В Петербург будто бы вошел немецкий корпус. Завтра декрет о денационализации банков. Думаю, что опять-таки это все сами большевики нас дурачат.
А телефон и нынче звонит — трещит, звонит и сыплет красные огненные искры!
Идя к нему, видели адвоката Тесленко. Подъехал к своему дому на красной лошади. Приостановились, поздоровались. Бодр, говорит, что большевики заняты сейчас одним: «награбить как можно больше денег, так как сами отлично знают, что царствию их конец».
У Ш<кляра>, кроме нас, Дерман и А. Е. Грузинский.
Грузинскому рассказывал в трамвае солдат: «Хожу без работы, пошел в совет депутатов просить места — мест, говорят, нету, а вот тебе два ордена на право обыска, можешь отлично поживиться. Я их послал куда подале, я честный человек...» Д<ерман> получил сведения из Ростова: корниловское движение слабо. Г<рузинский> возражал: напротив, оно крепнет и растет. Д<ерман> прибавил: «Большевики творят в Ростове ужасающие зверства. Могилу Каледина разрыли, расстреляли 600 сестер милосердия...» Ну, если не шестьсот, то все-таки, вероятно, порядочно. Не первый раз нашему христолюбивому мужичку, о котором сами же эти сестры распустили столько легенд, избивать их, насиловать.
Говорят, что Москва будет во власти немцев семнадцатого марта. Градоначальником будет Будберг.
Повар от Яра говорил мне, что у него отняли все, что он нажил за тридцать лет тяжкого труда, стоя у плиты, среди девяностоградусной жары. «А Орлов-Давыдов, прибавил он, прислал своим мужикам телеграмму, — я сам ее читал: жгите, говорит, дом, режьте скот, рубите лес, оставьте только одну березку, — на розги, — и елку, чтобы было на чем вас вешать».
Слух, что в Москве немцы организовали сыскное отделение; следят будто за малейшим шагом большевиков, все отмечают, все записывают.
Вести из нашей деревни: мужики возвращают помещикам награбленное.
В последнем, верно, есть правда. Слышу на улицах:
— Нет, теперь солдаты стали в портки пускать. То все бахвалились, беспечничали, — пускай, мол, придет немец, черт с ним, — а теперь, как стало до серьезного доходить, здорово побаиваются. Большое, говорят, наказание нам будет, да и поделом, по правде сказать: уж очень мы освинели!
«Развратник, пьяница Распутин, злой гений России». Конечно, хорош был мужичок. Ну, а вы-то, не вылезавшие из «Медведей» и «Бродячих Собак»?

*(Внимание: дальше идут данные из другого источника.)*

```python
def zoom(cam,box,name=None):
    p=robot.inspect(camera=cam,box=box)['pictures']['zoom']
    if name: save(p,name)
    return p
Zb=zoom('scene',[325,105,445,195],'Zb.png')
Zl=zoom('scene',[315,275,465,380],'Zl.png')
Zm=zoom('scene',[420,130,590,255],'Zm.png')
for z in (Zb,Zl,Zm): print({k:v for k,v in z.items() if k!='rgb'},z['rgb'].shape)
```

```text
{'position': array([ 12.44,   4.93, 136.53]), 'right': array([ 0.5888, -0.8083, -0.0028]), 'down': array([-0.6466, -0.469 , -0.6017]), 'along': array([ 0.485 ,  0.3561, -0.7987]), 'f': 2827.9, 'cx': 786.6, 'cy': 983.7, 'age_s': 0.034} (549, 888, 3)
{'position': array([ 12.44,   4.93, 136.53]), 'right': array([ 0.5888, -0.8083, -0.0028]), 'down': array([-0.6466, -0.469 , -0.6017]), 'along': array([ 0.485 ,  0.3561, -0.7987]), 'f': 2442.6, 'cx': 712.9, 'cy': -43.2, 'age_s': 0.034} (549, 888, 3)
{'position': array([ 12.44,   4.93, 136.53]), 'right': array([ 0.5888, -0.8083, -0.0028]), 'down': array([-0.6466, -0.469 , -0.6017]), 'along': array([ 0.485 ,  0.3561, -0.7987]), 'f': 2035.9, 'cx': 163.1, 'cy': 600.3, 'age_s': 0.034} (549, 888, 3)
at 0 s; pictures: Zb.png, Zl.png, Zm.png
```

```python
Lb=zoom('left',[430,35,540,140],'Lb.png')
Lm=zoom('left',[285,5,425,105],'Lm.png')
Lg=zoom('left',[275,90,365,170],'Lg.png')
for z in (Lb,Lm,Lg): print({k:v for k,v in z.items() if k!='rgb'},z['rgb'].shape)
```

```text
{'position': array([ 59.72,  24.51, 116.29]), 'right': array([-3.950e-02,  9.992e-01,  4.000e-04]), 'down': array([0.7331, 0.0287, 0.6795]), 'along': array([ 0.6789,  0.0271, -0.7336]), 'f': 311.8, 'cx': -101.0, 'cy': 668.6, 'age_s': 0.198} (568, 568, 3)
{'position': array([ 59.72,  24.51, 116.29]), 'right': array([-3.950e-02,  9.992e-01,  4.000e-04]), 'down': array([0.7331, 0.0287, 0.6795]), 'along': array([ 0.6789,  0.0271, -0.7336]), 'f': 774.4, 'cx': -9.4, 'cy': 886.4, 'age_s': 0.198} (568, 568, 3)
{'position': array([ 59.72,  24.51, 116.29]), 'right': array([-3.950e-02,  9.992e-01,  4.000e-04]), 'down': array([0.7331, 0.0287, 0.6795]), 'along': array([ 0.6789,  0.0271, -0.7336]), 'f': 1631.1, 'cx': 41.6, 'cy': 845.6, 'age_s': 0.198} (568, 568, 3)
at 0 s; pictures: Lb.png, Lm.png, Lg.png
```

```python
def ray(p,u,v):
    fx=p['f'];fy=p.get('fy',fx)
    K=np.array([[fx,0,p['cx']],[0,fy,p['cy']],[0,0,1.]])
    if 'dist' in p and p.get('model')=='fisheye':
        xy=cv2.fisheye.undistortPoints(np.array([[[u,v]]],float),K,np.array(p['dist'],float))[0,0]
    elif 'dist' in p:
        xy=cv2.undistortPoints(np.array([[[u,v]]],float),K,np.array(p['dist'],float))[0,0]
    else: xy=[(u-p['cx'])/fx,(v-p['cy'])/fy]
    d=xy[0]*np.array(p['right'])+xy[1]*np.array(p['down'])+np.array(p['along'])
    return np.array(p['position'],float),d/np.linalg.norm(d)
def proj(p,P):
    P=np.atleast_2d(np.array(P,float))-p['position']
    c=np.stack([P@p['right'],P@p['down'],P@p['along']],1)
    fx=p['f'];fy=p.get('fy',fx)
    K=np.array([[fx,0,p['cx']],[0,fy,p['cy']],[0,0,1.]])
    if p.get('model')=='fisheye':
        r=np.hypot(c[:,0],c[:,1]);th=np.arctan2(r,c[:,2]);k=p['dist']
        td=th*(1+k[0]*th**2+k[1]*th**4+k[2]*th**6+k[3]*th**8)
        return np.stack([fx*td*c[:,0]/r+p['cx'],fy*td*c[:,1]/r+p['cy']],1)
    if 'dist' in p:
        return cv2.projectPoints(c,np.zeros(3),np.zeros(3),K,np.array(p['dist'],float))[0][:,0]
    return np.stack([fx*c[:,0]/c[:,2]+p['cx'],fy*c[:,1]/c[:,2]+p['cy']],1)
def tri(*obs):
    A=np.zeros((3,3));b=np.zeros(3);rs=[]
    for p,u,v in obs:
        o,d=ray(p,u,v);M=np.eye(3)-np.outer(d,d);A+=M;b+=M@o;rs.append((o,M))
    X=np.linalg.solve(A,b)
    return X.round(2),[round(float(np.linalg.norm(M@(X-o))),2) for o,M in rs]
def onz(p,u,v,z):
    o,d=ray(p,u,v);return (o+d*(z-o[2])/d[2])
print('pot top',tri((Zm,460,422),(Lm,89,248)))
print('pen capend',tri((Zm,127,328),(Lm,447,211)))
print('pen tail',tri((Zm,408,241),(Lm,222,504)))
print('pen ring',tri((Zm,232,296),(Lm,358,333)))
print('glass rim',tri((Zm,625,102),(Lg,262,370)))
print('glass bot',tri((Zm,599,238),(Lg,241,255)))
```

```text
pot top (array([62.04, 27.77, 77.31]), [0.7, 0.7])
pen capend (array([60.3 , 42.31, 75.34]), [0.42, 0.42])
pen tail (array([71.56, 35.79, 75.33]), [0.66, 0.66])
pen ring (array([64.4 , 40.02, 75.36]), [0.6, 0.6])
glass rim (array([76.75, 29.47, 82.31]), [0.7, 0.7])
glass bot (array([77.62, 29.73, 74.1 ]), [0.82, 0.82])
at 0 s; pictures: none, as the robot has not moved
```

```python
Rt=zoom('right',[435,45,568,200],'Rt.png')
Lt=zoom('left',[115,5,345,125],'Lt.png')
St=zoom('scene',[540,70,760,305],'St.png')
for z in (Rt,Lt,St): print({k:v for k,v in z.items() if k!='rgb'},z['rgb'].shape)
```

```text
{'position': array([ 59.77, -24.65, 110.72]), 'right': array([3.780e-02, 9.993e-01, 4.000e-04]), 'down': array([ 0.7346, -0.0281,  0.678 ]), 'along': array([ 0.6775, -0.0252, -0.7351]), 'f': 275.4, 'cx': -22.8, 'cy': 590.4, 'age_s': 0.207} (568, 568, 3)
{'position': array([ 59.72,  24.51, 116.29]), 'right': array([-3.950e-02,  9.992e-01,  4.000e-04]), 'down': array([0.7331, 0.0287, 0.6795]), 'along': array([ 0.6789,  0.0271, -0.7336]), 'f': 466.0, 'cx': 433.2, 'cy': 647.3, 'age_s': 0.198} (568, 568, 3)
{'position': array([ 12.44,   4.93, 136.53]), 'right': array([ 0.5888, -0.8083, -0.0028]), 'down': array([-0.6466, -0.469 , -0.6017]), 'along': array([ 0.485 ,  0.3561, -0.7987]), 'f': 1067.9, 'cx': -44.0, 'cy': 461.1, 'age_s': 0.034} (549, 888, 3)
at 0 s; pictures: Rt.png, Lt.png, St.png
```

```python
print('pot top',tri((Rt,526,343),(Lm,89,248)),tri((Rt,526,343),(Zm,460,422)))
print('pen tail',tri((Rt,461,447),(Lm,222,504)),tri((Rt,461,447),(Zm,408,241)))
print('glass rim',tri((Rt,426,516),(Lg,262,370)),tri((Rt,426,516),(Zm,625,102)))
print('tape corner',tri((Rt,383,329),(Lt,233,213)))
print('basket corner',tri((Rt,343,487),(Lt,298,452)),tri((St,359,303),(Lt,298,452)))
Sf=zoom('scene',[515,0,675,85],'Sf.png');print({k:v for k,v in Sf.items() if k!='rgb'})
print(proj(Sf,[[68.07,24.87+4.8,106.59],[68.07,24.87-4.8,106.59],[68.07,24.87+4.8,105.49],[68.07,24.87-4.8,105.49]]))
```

Новая литературная низость, ниже которой падать, кажется, уже некуда: открылась в гнуснейшем кабаке какая-то «Музыкальная табакерка» — сидят спекулянты, шулера, публичные девки и лопают пирожки по сто целковых штука, пьют ханжу из чайников, а поэты и беллетристы (Алешка Толстой, Брюсов и так далее) читают им свои и чужие произведения, выбирая наиболее похабные. Брюсов, говорят, читал «Гавриилиаду», произнося все, что заменено многоточиями, полностью. Алешка осмелился предложить читать и мне, — большой гонорар, говорит, дадим.
«Вон из Москвы!» А жалко. Днем она теперь удивительно мерзка. Погода мокрая, все мокро, грязно, на тротуарах и на мостовой ямы, ухабистый лед, про толпу же и говорить нечего. А вечером, ночью пусто, небо от редких фонарей чернеет тускло, угрюмо. Но вот тихий переулок, совсем темный, идешь — и вдруг видишь открытые ворота, за ними, в глубине двора, прекрасный силуэт старинного дома, мягко темнеющий на ночном небе, которое тут совсем другое, чем над улицей, а перед домом столетнее дерево, черный узор его громадного раскидистого шатра...
Читал новый рассказ Тренева («Батраки»). Отвратительно. Что-то, как всегда теперь, насквозь лживое, рассказывающее о самых страшных вещах, но ничуть не страшное, ибо автор несерьезен, изнуряет «наблюдательностью» и такой чрезмерной «народностью» языка и всей вообще манеры рассказывать, что хочется плюнуть. И никто этого не видит, не чует, не понимает, — напротив, все восхищаются. «Как сочно, красочно!»
«Съезд Советов». Речь Ленина. О, какое это животное!
Читал о стоящих на дне моря трупах, — убитые, утопленные офицеры. А тут «Музыкальная табакерка».
Немцы взяли Николаев и Одессу. Москва, говорят, будет взята семнадцатого, но не верю и все собираюсь на юг.